An elderly asthma patient was not given a certain medicine before his death in a Hong Kong hospital because it would have taken too long to obtain the drug in an emergency, an inquest heard on Tuesday.
Yau Ming-poon, 74, died in Tuen Mun Hospital on May 16, 2016, three days after he was admitted for breathing difficulties.
The inquest at West Kowloon Court heard that Yau suffered cardiac arrest twice in the hospital’s intensive care unit. The first time, his breathing tube was found unattached to the respirator. Before his death, Yau had a second cardiac arrest after his family suspected the doctor had wrongly inserted a breathing tube into his digestive tract.
Doctor Lam Ki-wai told the hearing that three hours before the patient’s death at 5.27am, he had given Yau a drug named labetalol to lower his blood pressure, but it might have had side effects on his lungs.

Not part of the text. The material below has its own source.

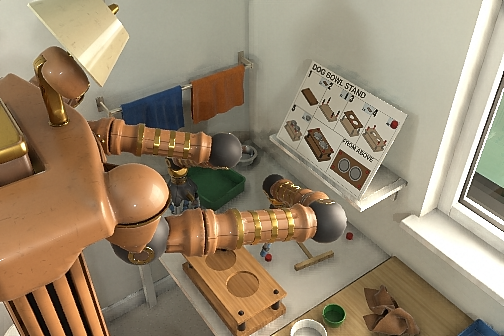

Lam admitted that while a drug called esmolol had fewer after-effects, it was only available in the hospital’s pharmacy. It would have taken half an hour for Lam to go through sterilisation procedures in and out of the ICU and to walk between different buildings to get the drug, a risk he did not want to take in an emergency.
The inquest heard that while Yau’s blood pressure returned to normal after he was given a small amount of labetalol continuously over 90 minutes, he had bronchospasm – constriction of muscles in the airways – forcing the doctor to apply extra medicine at around 3.30am.
Lam believed he had made the best decision after balancing the patient’s interests and the risks involved. He also dismissed links between the tightening of Yau’s airways and his death because of the considerable time that had lapsed.
“There was no perfect cure. We cannot foresee the coming of an after-effect,” Lam said.
Yau’s family suspected that Yau’s death might have been attributed to two hospital blunders when he had heart failure, but Lam said he was confident he had made no mistake in changing the breathing apparatus for the patient.
He believed he had intubated the patient correctly after observing multiple indicators, including a wheezing sound in Yau’s breath and vapour in the breathing tube. Lam admitted, however, that he had not used a detector to make sure his thoughts were correct because the machine would have taken more than a few minutes to turn on.
Yau’s family also suspected that wrongful intubation resulted in Yau’s bloated abdomen, but Lam said the swelling was because of inflation of the lungs due to inadequate gas exchange in the breathing system.
Pathologist Cheung Sai-yin said that while the patient died of respiratory failure, he found no correlation between Yau’s death and the two heart failures.
The inquest continues before coroner Stephanie Tsui May-har and a panel of five jurors on Wednesday.